Birleşmiş Milletler (BM), Suriye ile Türkiye arasındaki Bab al-Hawa sınır kapısını altı aylığına yeniden açmak için bir anlaşmaya vardığını duyurdu. Bu karar, kuzeybatı Suriye’deki milyonlarca insan için hayati önem taşıyor.
BM sözcüsü yardımcısı Farhan Haq, BM Genel Sekreteri Antonio Guterres’in BM insani yardım sorumlusu Martin Griffiths ile Suriyeli yetkililer arasında varılan “anlayışı” memnuniyetle karşıladığını söyledi.

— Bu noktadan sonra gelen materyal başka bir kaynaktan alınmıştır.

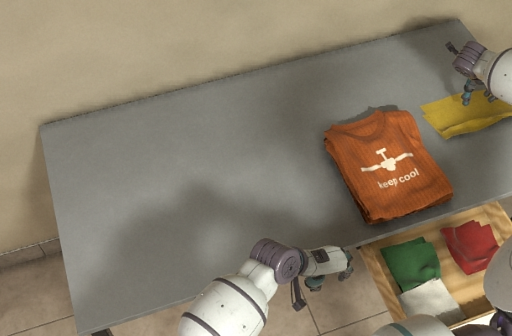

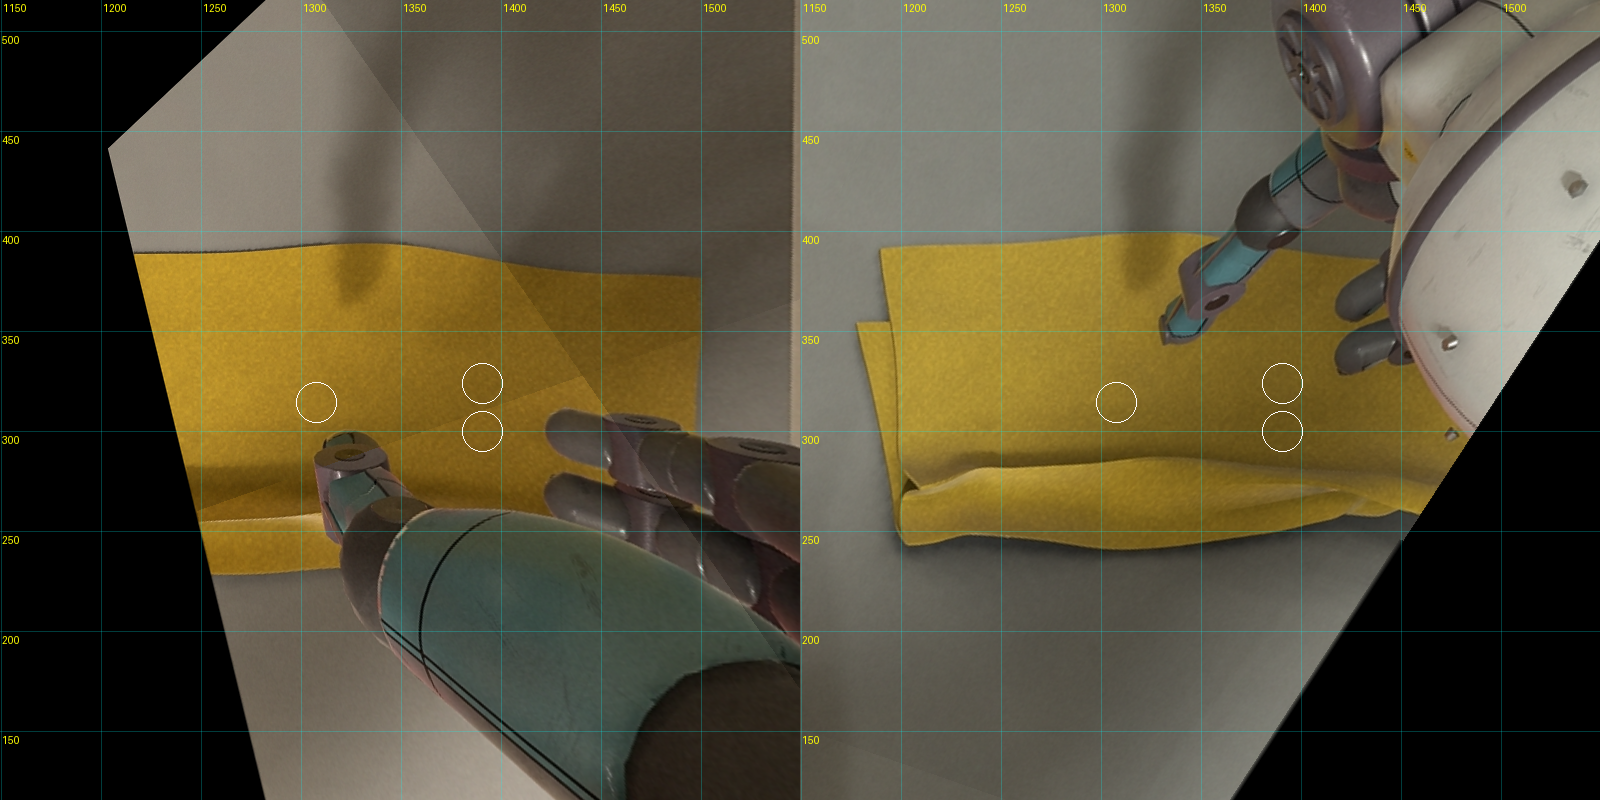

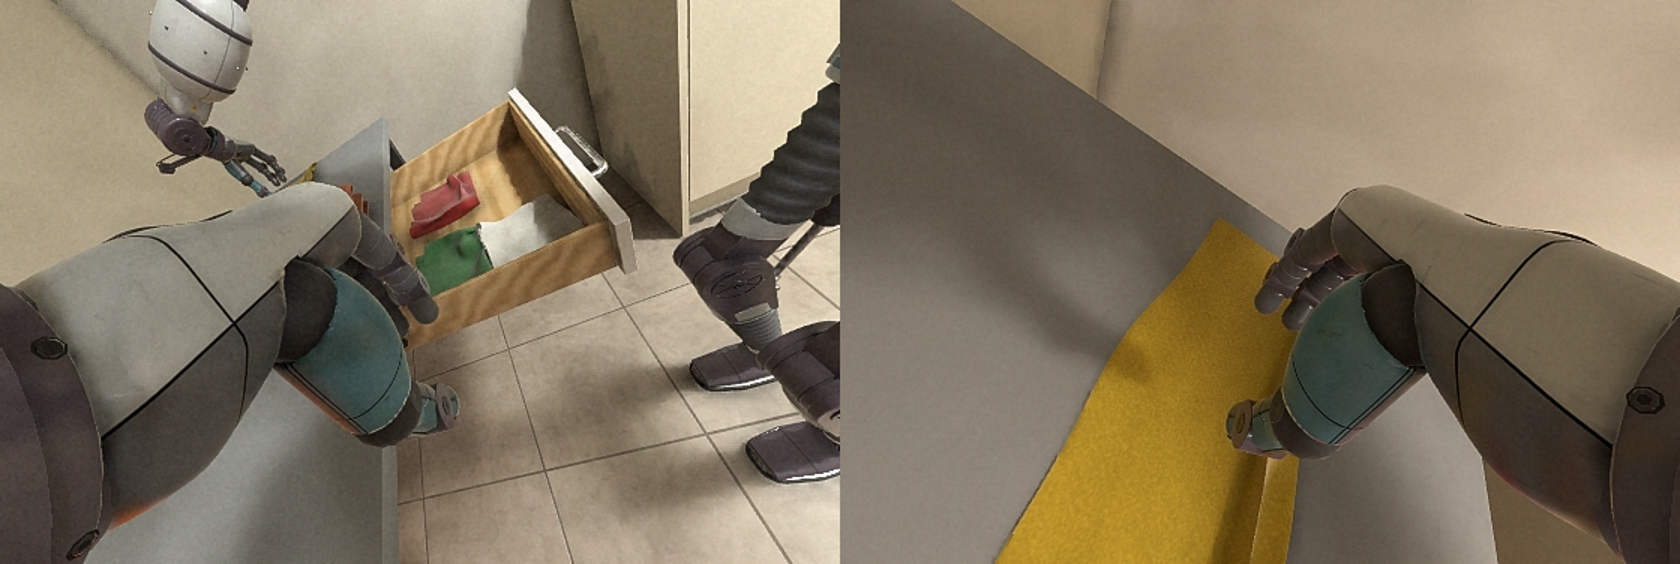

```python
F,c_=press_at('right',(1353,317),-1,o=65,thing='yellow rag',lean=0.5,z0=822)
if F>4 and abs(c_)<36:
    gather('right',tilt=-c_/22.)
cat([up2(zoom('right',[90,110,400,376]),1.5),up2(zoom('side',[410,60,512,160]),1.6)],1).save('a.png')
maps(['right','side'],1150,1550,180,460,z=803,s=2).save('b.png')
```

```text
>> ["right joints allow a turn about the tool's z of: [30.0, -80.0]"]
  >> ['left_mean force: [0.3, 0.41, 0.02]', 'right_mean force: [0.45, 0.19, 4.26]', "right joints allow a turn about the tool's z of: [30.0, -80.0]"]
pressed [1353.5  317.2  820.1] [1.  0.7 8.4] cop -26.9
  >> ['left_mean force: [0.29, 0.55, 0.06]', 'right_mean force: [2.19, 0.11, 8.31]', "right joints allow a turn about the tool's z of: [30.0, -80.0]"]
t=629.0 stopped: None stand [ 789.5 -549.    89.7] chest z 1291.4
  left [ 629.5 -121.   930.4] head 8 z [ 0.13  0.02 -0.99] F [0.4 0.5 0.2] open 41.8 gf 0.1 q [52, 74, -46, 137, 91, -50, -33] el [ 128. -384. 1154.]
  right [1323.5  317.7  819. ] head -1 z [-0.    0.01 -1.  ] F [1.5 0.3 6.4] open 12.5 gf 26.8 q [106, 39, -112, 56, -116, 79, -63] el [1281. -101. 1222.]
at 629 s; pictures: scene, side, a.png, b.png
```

Haq, “Bu anlayış, kuzeybatı Suriye’deki 3,4 milyon kişiye insani yardım ulaştırılmasına olanak sağlayacak” dedi.
Bab al-Hawa kapısı neden önemli?
Bab al-Hawa kapısı, Suriye’nin kuzeybatısında isyancıların elindeki İdlib bölgesine giden ana sınır kapısıdır. Bu bölge, yaklaşık yarım milyon insanın öldüğü ve ülkenin savaş öncesi 23 milyonluk nüfusunun yarısının yerinden edildiği 12 yıllık iç savaş sırasında çoğu evlerinden zorlanan yaklaşık 4,1 milyon insana ev sahipliği yapıyor.

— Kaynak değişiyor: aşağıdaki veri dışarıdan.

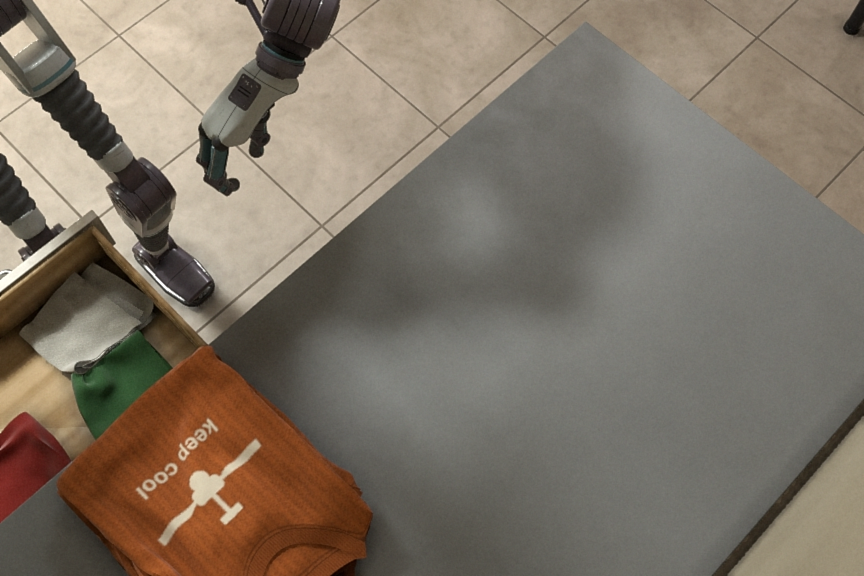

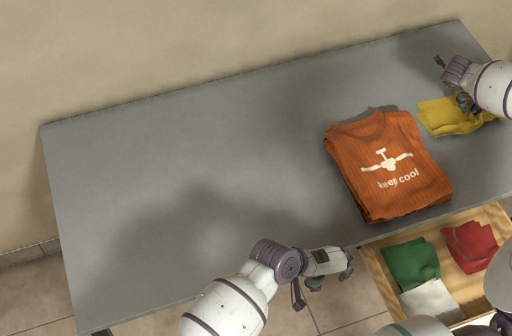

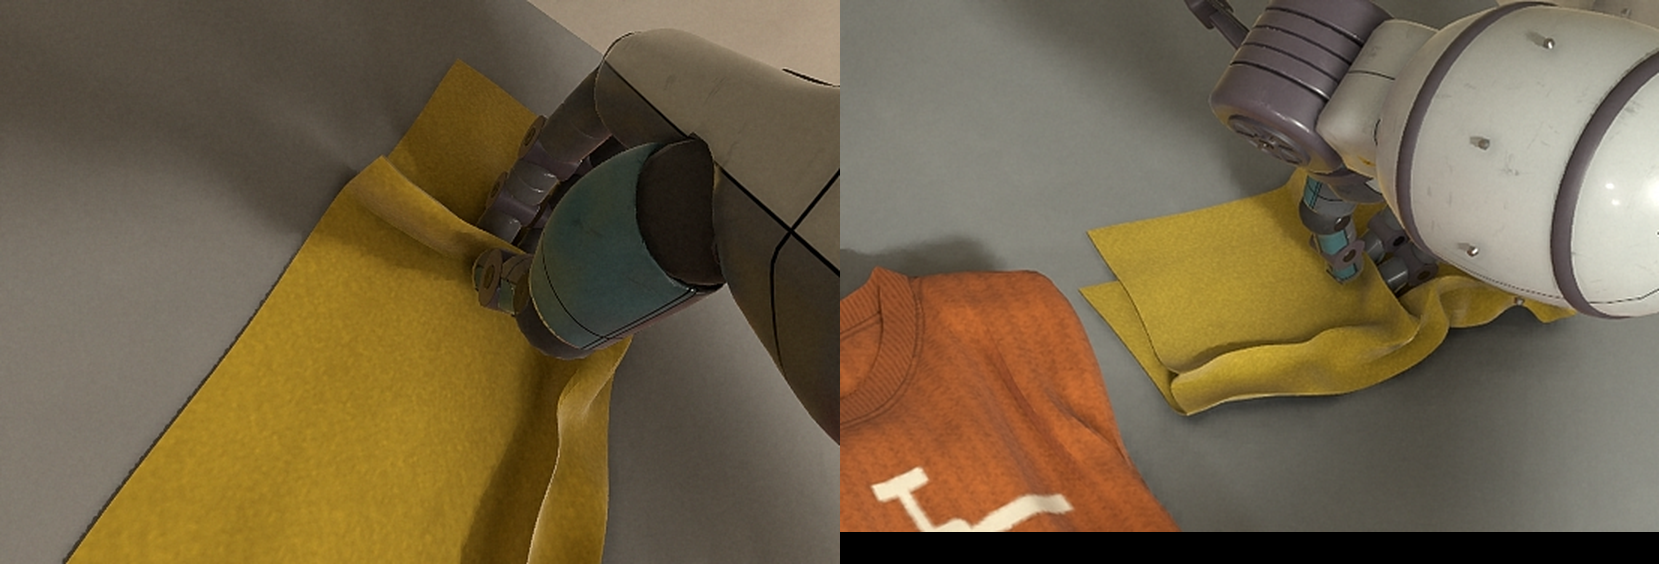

İdlib’de çadır yerleşim yerlerinde yaşayan yüzbinlerce insan, Bab al-Hawa sınır kapısından gelen yardımlara bel bağlamıştı. Ancak bu kapının kapanması tehlikesiyle karşı karşıya kalmışlardı.
BM Güvenlik Konseyi , 11 Temmuz’da Bab al-Hawa sınır kapısından İdlib vilayetine daha fazla teslimat yapılmasına izin veren iki rakip karardan herhangi birini kabul etmemişti . Bu durumda, BM’nin bu kapıdan insani yardım göndermesine izin veren mevcut yetkisi 10 Temmuz’da sona erecekti.
Diğer sınır kapıları da açılıyor mu?
Suriye Devlet Başkanı Beşar Esad , 6 Şubat’ta Suriye’nin kuzeybatısı ve Türkiye’nin güneyini kasıp kavuran 7,8 büyüklüğündeki yıkıcı depremin kurbanlarına yardım akışını artırmak için Türkiye’den Bab al-Salameh ve al-Rai’deki iki ek geçiş noktasını açtı. Mayıs ayından 13 Ağustos’a kadar üç aylık operasyon.
Haq, Suriye hükümetinin Pazar günü bir mektupla Griffiths’e BM’nin 13 Kasım’a kadar iki geçidi kullanmaya devam etmesine izin vereceğini bildirdiğini söyledi.
Suriye hükümeti ne istiyor?
Suriye hükümeti, yardım teslimatlarının “hükümetle tam bir işbirliği ve eşgüdüm içinde yapılması gerektiğinde ısrar ediyor. Ayrıca, BM’nin “terör örgütleri” ve bağlı kuruluşlarıyla iletişim kurmayacağı ve Uluslararası Kızılhaç Komitesi ve Suriye Arap Kızılayı’nın yardım operasyonlarını yürüteceklerini belirtti.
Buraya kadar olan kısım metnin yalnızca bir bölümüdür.